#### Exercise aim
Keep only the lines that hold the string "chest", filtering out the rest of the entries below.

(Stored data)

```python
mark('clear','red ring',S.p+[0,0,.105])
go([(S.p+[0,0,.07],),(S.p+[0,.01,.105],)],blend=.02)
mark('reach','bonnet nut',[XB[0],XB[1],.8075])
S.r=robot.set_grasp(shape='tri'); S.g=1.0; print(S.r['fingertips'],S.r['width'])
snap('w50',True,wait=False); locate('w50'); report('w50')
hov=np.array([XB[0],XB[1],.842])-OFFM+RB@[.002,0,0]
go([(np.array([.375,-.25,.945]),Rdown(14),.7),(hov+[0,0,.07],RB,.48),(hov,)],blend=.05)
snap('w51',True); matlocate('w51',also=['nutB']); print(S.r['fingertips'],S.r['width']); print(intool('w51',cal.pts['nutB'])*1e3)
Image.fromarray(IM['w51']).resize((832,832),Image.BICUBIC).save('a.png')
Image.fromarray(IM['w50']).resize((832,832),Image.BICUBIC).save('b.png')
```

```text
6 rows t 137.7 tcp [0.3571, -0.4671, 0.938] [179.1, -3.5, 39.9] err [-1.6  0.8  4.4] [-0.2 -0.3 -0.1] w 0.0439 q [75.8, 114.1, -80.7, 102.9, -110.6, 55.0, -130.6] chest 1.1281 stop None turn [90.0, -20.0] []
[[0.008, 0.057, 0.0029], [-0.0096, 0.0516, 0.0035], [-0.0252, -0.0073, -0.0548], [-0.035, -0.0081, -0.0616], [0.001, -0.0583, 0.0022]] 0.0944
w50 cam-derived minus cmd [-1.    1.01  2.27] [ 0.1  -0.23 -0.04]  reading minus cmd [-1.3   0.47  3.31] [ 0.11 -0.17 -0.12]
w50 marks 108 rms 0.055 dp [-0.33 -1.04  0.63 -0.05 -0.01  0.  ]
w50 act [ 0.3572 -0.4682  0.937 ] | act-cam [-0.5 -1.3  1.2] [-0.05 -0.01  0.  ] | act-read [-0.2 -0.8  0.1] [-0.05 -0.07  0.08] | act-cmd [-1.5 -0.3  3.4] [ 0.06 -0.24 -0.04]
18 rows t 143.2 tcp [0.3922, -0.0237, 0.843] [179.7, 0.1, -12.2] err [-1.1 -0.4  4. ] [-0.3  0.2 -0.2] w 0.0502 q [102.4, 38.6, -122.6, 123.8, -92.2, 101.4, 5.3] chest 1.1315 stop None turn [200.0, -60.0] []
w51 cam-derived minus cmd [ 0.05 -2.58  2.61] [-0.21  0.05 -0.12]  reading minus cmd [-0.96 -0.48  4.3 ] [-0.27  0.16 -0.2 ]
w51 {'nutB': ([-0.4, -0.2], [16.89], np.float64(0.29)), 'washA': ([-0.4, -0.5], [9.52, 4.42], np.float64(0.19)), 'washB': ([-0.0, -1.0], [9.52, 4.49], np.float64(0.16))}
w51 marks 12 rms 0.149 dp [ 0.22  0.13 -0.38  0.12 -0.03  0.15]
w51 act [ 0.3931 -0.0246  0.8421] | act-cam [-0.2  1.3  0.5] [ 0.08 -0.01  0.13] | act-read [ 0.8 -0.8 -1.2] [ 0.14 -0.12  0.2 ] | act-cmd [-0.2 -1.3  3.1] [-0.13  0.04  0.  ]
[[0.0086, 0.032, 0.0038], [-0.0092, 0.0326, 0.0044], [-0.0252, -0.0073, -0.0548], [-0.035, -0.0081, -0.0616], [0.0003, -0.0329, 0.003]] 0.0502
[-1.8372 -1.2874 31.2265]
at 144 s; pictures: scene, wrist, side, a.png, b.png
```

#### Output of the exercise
6 rows t 137.7 tcp [0.3571, -0.4671, 0.938] [179.1, -3.5, 39.9] err [-1.6  0.8  4.4] [-0.2 -0.3 -0.1] w 0.0439 q [75.8, 114.1, -80.7, 102.9, -110.6, 55.0, -130.6] chest 1.1281 stop None turn [90.0, -20.0] []
18 rows t 143.2 tcp [0.3922, -0.0237, 0.843] [179.7, 0.1, -12.2] err [-1.1 -0.4  4. ] [-0.3  0.2 -0.2] w 0.0502 q [102.4, 38.6, -122.6, 123.8, -92.2, 101.4, 5.3] chest 1.1315 stop None turn [200.0, -60.0] []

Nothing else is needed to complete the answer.